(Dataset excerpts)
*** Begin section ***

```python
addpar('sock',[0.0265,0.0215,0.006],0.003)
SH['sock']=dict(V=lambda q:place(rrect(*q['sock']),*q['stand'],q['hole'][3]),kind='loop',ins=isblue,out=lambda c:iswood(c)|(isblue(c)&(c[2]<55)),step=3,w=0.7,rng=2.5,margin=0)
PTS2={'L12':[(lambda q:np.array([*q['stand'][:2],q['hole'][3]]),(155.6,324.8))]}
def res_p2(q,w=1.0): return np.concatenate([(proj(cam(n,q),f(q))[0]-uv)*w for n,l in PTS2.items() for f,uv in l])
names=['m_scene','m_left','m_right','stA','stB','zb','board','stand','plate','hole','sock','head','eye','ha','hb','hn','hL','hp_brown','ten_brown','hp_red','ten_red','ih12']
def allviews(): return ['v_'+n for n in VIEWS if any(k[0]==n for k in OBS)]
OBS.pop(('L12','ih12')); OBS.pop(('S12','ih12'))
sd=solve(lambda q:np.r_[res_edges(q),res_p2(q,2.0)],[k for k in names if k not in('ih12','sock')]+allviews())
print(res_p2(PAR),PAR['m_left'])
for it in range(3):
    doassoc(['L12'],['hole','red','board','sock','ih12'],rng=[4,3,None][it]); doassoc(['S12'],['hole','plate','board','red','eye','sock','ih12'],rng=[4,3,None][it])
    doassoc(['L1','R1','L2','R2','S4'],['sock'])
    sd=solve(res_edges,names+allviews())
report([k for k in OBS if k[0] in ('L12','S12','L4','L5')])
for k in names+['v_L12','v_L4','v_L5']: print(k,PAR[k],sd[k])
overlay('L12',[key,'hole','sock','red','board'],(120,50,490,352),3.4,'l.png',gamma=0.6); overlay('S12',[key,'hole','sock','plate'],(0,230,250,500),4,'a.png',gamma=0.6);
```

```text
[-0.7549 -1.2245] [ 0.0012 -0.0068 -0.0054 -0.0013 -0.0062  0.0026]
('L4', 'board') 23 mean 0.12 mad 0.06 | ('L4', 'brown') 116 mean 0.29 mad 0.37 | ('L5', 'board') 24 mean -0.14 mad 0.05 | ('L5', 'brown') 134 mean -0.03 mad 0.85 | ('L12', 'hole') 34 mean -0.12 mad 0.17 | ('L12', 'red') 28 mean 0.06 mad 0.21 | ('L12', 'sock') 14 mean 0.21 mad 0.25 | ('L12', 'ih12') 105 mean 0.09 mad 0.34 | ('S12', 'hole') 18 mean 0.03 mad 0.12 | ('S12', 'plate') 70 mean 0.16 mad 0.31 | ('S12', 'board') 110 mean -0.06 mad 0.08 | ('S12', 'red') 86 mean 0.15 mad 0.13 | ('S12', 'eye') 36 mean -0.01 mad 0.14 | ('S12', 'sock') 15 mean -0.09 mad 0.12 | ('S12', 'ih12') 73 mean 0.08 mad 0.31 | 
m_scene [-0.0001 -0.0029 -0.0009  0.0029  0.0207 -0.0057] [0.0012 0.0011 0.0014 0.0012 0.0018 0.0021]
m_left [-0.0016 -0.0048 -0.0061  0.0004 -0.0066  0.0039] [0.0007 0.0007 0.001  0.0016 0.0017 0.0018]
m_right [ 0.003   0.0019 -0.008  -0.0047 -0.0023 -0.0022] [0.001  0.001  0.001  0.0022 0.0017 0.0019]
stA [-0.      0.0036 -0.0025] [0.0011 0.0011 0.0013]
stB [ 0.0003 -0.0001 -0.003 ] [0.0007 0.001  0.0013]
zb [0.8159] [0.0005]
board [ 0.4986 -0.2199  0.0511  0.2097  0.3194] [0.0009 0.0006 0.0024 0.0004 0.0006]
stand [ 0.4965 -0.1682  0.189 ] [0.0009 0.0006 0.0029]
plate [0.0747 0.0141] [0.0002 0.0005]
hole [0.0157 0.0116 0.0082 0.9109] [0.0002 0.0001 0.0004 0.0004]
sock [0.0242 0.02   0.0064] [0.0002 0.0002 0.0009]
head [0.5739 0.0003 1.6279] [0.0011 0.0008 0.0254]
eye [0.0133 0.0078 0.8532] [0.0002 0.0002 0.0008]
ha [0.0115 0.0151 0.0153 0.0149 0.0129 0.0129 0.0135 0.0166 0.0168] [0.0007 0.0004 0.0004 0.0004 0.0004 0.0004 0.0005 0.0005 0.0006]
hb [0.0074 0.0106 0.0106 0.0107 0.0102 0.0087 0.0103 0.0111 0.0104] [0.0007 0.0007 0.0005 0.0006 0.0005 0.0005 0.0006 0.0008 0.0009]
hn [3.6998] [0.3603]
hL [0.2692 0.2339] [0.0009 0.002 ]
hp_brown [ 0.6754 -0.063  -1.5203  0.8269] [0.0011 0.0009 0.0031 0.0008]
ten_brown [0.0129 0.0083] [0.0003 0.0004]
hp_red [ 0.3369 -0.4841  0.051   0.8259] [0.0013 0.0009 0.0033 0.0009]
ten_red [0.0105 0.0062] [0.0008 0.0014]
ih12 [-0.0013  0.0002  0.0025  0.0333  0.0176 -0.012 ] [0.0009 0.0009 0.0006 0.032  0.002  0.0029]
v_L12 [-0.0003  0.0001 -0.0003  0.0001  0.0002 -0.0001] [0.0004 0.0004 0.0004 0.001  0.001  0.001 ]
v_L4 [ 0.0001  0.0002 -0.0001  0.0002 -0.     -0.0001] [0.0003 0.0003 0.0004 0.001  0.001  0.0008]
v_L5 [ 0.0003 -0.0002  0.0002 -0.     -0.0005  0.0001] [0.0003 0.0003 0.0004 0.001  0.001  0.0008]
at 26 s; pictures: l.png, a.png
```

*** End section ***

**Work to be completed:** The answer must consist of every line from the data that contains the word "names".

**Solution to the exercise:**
names=['m_scene','m_left','m_right','stA','stB','zb','board','stand','plate','hole','sock','head','eye','ha','hb','hn','hL','hp_brown','ten_brown','hp_red','ten_red','ih12']
sd=solve(lambda q:np.r_[res_edges(q),res_p2(q,2.0)],[k for k in names if k not in('ih12','sock')]+allviews())
    sd=solve(res_edges,names+allviews())
for k in names+['v_L12','v_L4','v_L5']: print(k,PAR[k],sd[k])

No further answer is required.